Das beA bildet den Kanzleialltag nicht ausreichend ab

Die Bedenken hinsichtlich der Berufsfreiheit und mögliche Sicherheitslücken beschäftigen Michael Eckert eher nicht. Aber ihn stört, dass es kein Kanzlei- oder Sozietätspostfach gibt. Im Moment ist beA auf einzelne Anwälte zugeschnitten, sie können damit ab 2018 ihre Dokumente „sicher“, das heißt ohne eine zusätzliche qualifizierte elektronische Signatur, mit den Gerichten und auch unter Kollegen austauschen. „Das ist auch gut so, nur bildet das nicht den Kanzleialltag ab.“

Jede Kanzlei hat einen zentralen Posteingang. Das ist deshalb so wichtig, damit keine Termine und vor allem keine Fristen verloren gehen. Falls es nämlich zu einem Haftpflichtfall kommt, muss der Anwalt mit viel Aufwand und entsprechend umfassend nachweisen, dass er organisatorisch alles getan hat, damit es nicht zu einem Fristversäumnis kommt. Ist weder der Mandant noch der Anwalt dafür haftbar zu machen, sondern ist die Fristversäumnis auf einen Fehler der Fachangestellten zurückzuführen, ist eine Wiedereinsetzung des Verfahrens möglich. „Aber dafür muss der Anwalt haarklein seine komplette Kanzleiorganisation darstellen.“ Es gebe genügend Gerichtsurteile zu diesem Thema. Kurzum die Kanzleien sorgen als erstes dafür, dass die Post zentral erfasst, geöffnet und gestempelt wird und dass die Fristen in die Kalender eingetragen werden. „Diese Organisationswirklichkeit bildet das beA derzeit überhaupt nicht ab“, bedauert Eckert.

Ganz kompliziert wird es, wenn ein Anwalt die Kanzlei verlässt und zu einer anderen Sozietät wechselt. „Die Klage reicht ja eigentlich nicht der Anwalt ein, sondern die Kanzlei“, sagt Eckert dazu. Doch die Rückantwort vom Gericht gehe immer an den Kollegen, der unterschrieben habe und nicht an die Kanzlei, die eigentlich für den Fall zuständig ist. Der Fall bleibe ja in der Regel bei der „alten“ Kanzlei angesiedelt.

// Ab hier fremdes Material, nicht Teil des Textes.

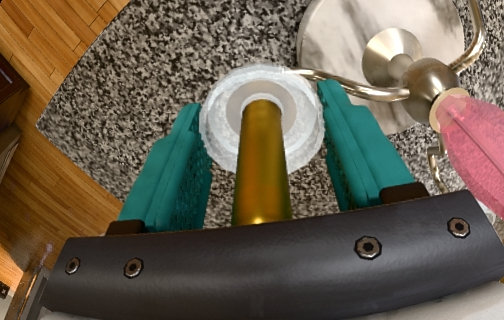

Des Weiteren diktiere er zum Beispiel eine Klage oft schnell noch vor dem Urlaub, eine anderer Kollege unterschreibe, weil er dann schon weg ist, und dann bekomme dieser immer die Post vom Gericht. Das sei alles viel zu umständlich und zeitaufwändig. Auch die Vertretungsregel passe nicht zum Kanzlei-Ablauf.

Fazit

Das beA, so wie es jetzt konzipiert ist, scheint noch einige Überarbeitungen zu brauchen, damit sich das besondere elektronische Anwaltspostfach fast unbemerkt in den Organisationsablauf einfügt und letztlich die Arbeit der Rechtsanwälte erleichtert und nicht komplizierter macht.